When the Sangraal (Holy Grail) is almost won the hero arrives at a castle where he finds 8 imprisoned knights. He is facing the task to bring the largest possible number of knights for the arrival of the Sangraal in twenty minutes' time. The time required for freeing a knight depends on his state of binding. A freed knight then needs a given amount of time to wash and recover himself physically. For every knight, the durations of freeing and preparing are given.

The problem of deciding in which order to free the knights is a standard scheduling problem, or to be more precise the problem of sequencing a set of disjunctive tasks. Typical objective functions in scheduling are to minimize the completion time of the last task (the so-called makespan) or the average completion time of all tasks.
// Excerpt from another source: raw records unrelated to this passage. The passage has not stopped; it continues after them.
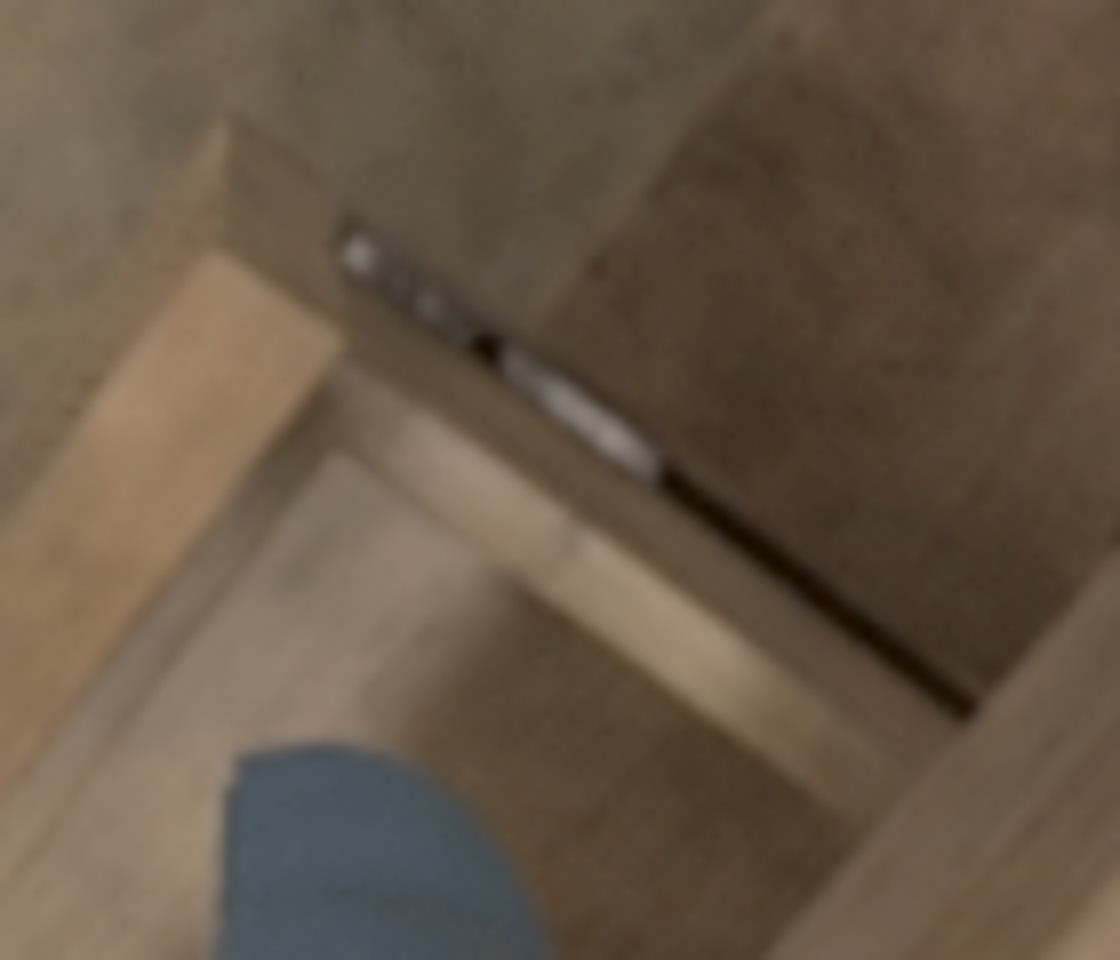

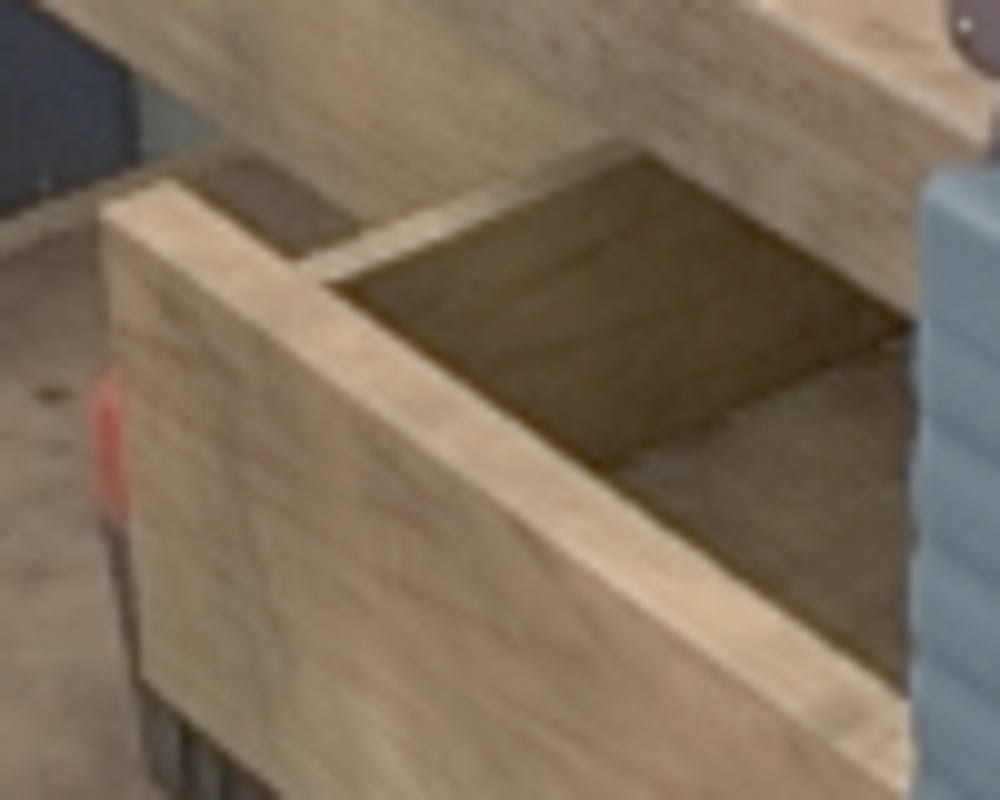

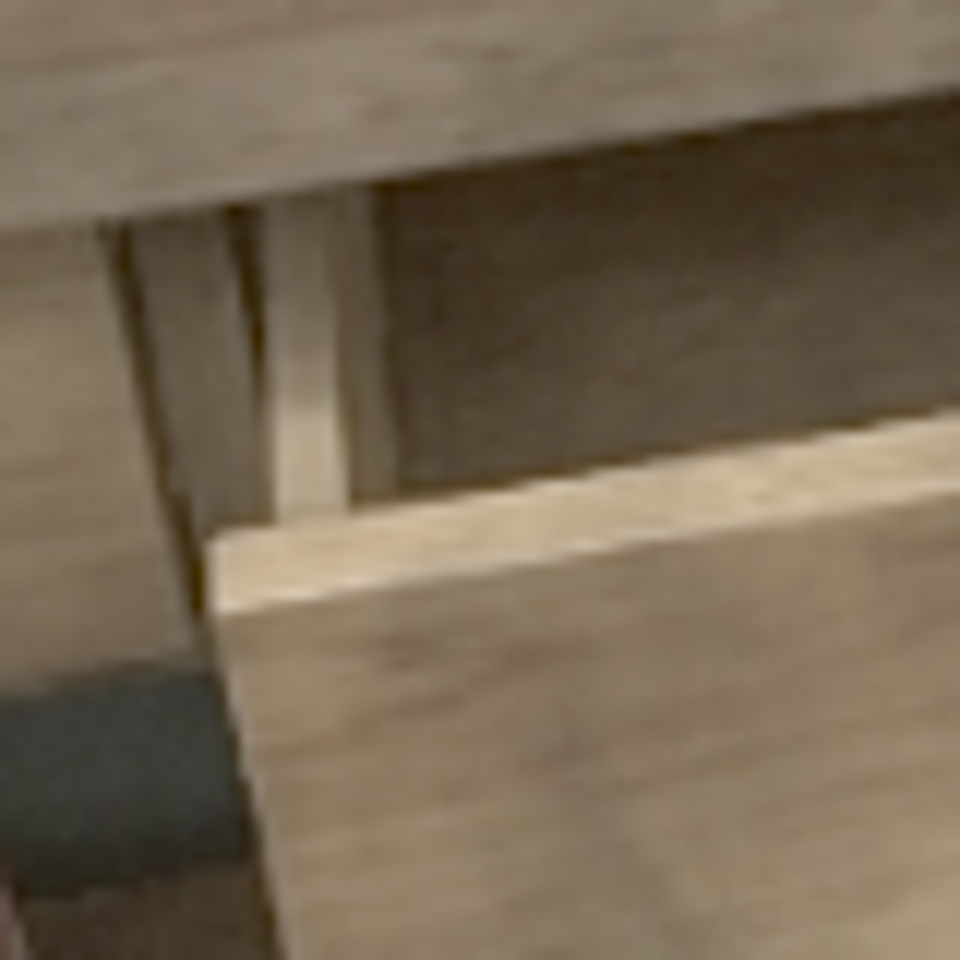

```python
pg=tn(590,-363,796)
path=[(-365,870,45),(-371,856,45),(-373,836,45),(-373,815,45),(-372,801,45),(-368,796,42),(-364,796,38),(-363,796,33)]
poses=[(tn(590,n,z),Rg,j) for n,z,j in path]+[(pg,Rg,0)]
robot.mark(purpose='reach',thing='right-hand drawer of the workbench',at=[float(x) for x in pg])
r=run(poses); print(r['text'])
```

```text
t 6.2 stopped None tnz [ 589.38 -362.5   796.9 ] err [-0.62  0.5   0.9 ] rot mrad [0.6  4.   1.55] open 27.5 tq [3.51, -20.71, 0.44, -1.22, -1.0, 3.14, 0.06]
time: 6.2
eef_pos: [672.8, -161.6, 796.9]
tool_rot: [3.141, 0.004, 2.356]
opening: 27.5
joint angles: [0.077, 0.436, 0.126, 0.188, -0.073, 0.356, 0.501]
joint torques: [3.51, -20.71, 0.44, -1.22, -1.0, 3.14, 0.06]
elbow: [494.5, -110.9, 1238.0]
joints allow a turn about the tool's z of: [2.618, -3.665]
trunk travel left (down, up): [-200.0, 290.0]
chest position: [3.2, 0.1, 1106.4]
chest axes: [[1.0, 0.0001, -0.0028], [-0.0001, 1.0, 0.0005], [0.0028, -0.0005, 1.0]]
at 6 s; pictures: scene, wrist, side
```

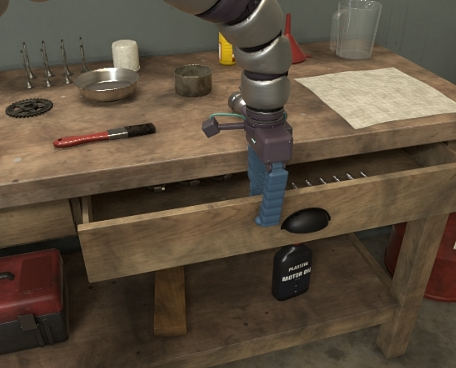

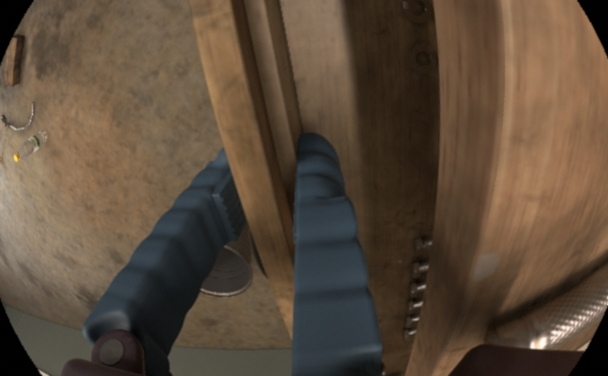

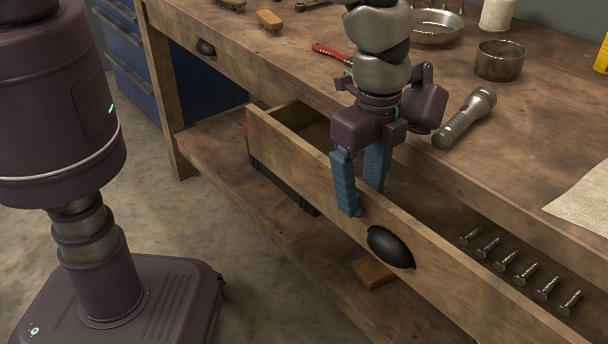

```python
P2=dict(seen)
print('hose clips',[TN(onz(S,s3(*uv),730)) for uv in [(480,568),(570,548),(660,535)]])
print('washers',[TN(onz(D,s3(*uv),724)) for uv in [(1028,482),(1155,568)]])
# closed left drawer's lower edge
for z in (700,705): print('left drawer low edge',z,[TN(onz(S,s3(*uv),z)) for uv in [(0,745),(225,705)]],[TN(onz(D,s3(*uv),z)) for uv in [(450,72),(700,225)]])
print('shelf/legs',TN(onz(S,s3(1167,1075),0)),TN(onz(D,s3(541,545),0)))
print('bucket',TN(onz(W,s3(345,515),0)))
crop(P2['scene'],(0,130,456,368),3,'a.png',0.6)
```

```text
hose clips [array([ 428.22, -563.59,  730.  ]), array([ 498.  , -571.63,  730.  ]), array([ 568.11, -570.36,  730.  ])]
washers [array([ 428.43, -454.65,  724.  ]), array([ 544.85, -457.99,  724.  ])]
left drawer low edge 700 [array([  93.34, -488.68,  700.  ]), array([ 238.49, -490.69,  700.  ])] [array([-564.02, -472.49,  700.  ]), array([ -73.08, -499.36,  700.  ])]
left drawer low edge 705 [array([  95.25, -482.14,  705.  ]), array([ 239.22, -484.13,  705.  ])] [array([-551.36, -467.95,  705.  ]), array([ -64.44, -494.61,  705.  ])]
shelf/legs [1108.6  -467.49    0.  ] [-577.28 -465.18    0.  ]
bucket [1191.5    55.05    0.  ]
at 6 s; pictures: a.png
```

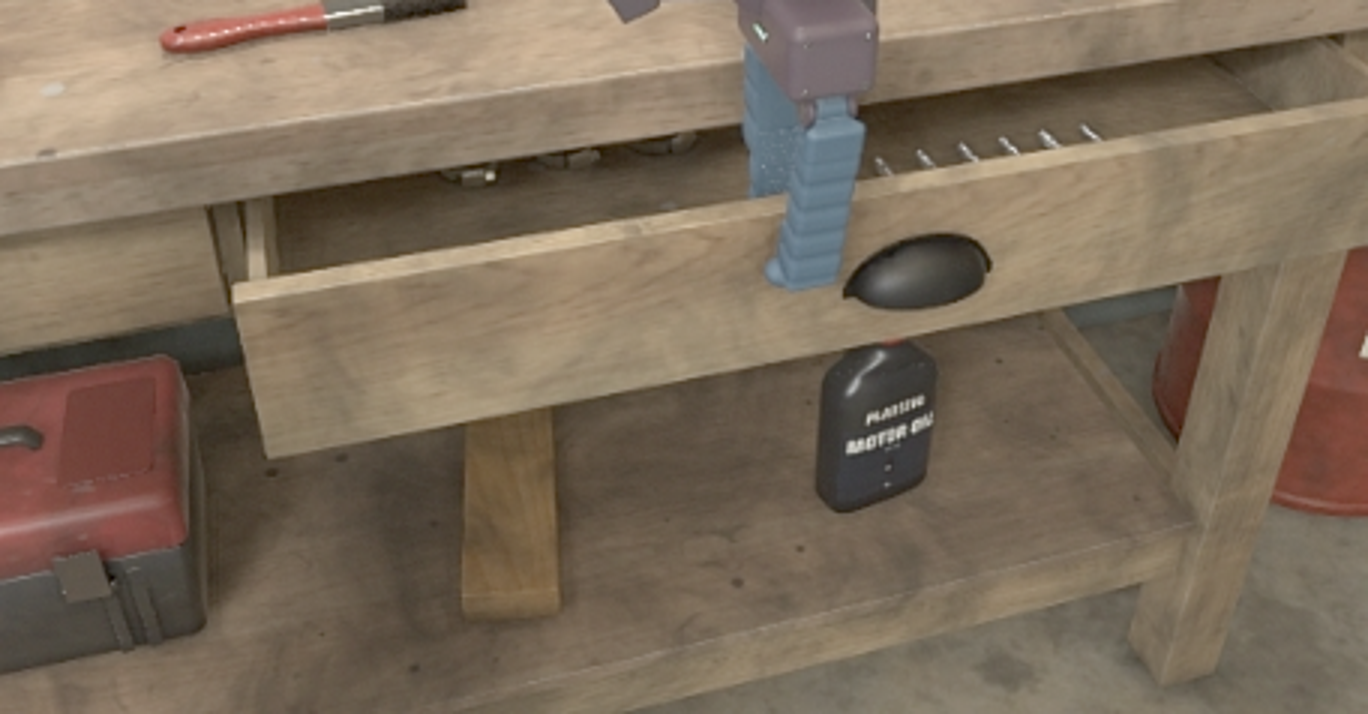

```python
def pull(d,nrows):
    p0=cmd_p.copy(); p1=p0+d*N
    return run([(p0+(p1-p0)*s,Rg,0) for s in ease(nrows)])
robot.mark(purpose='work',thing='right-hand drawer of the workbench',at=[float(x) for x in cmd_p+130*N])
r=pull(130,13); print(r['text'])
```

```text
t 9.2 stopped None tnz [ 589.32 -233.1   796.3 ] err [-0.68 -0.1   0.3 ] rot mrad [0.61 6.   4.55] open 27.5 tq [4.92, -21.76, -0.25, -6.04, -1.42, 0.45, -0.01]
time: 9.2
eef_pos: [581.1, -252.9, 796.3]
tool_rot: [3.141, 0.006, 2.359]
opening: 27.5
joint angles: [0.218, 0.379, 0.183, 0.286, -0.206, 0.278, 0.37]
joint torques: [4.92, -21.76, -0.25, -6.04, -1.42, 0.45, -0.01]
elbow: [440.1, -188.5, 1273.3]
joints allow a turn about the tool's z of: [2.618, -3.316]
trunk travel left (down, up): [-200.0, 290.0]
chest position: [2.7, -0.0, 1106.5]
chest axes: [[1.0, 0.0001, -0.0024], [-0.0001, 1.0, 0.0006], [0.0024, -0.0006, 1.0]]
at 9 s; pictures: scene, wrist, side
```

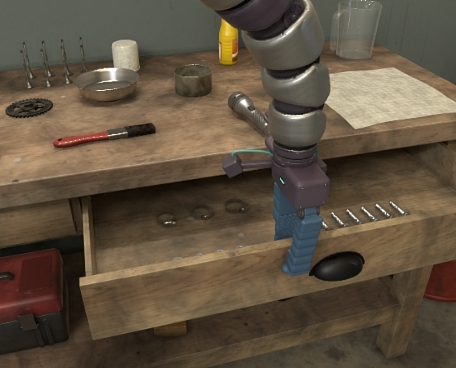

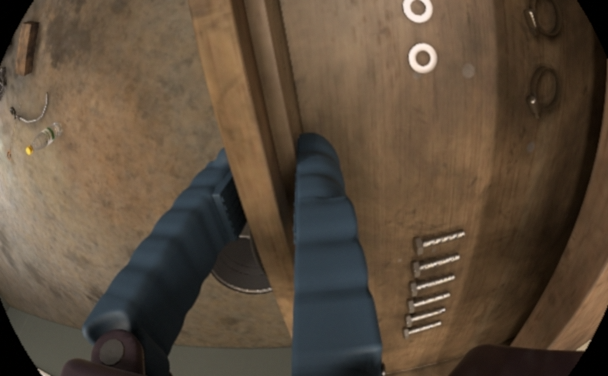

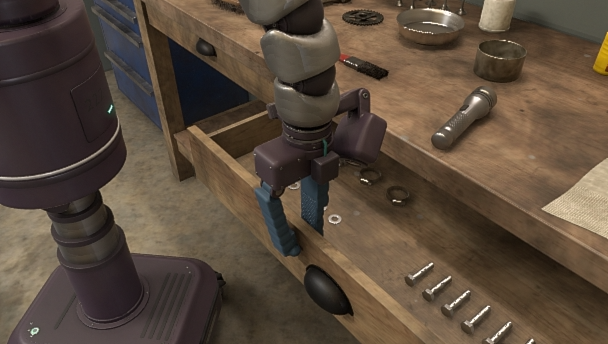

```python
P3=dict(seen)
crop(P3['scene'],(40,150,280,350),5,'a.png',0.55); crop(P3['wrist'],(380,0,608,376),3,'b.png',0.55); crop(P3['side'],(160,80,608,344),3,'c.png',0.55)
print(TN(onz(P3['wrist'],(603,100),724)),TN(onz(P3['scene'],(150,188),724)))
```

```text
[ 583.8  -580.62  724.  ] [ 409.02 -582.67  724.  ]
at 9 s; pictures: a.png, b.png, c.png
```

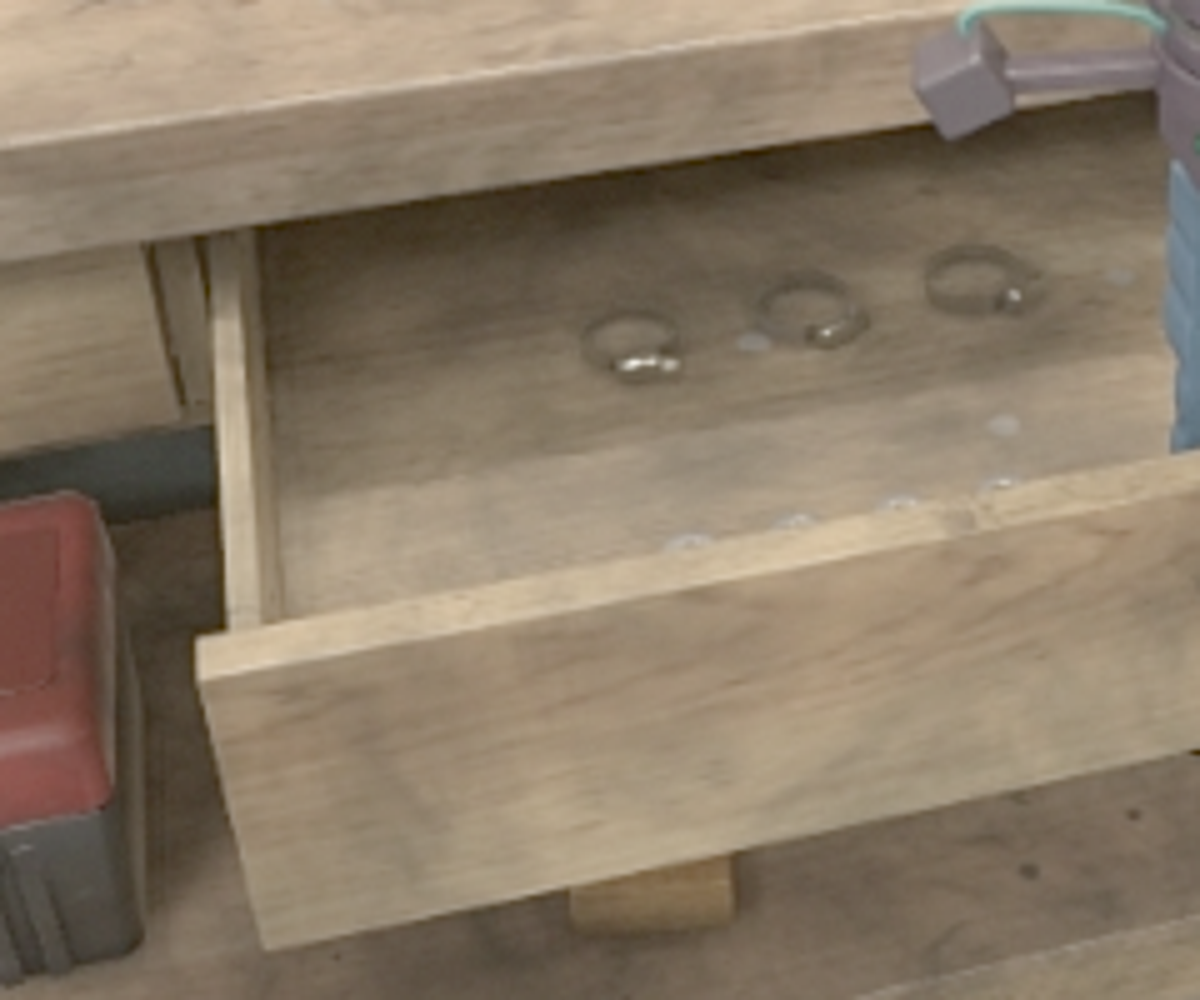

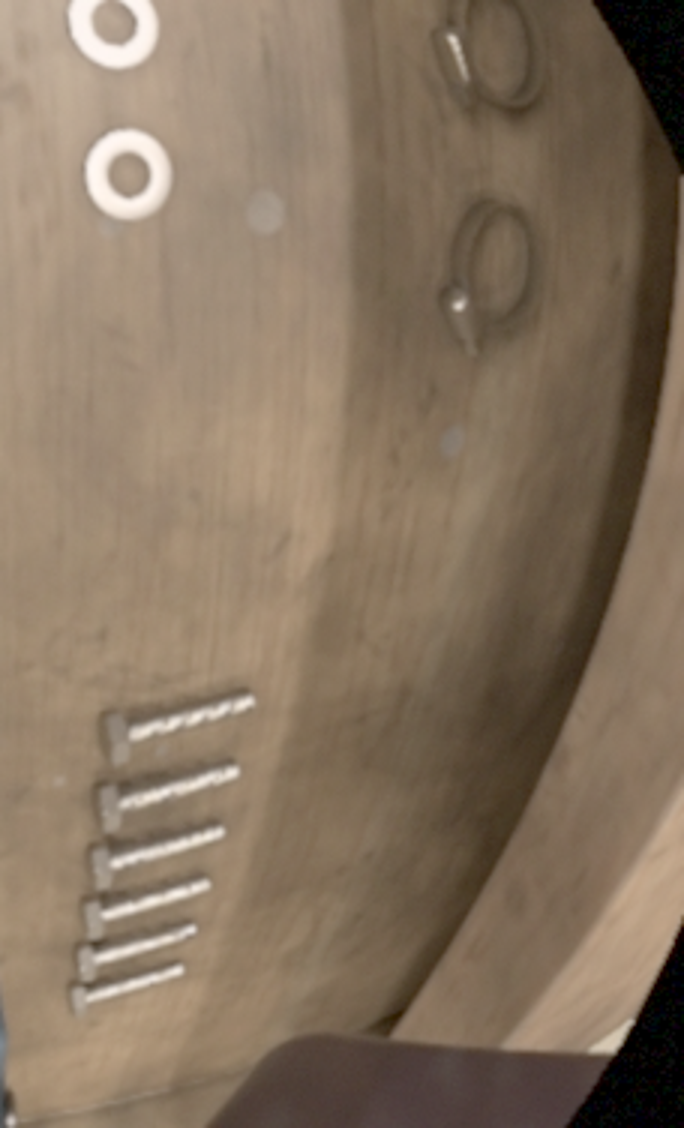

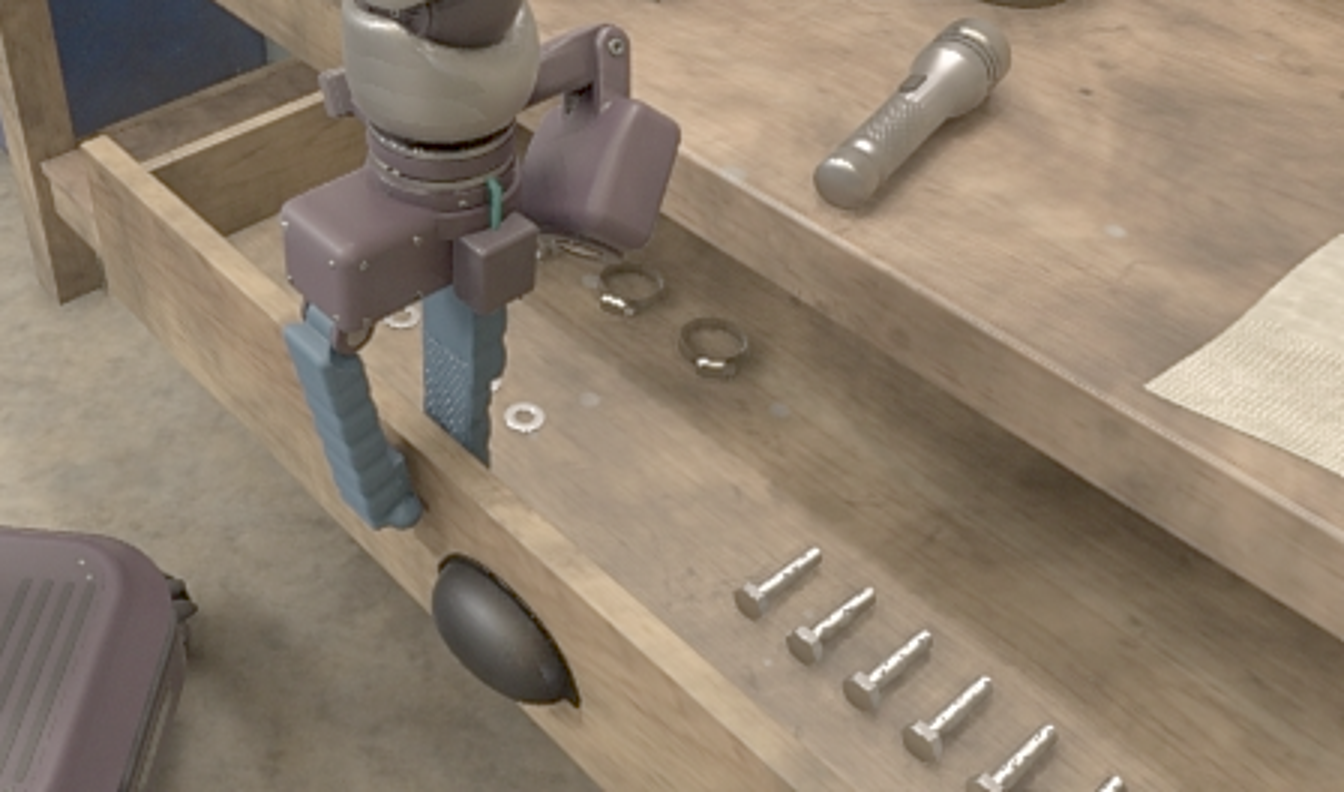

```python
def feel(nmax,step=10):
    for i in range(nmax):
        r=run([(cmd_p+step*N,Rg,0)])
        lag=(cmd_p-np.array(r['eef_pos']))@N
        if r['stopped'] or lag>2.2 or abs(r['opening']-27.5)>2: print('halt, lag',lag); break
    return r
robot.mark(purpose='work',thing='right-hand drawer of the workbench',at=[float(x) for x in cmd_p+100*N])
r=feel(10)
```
The objective to maximize the number of knights who are ready by a given time makes the problem slightly more challenging since we need to introduce additional variables for counting the knights who are ready on time.
• The MIP model (sangraal.mos) defines binary decision variables x(k,j) indicating whether knight k is the j'th knight to be freed. A formulation alternative uses indicator constraints (sangraalind.mos).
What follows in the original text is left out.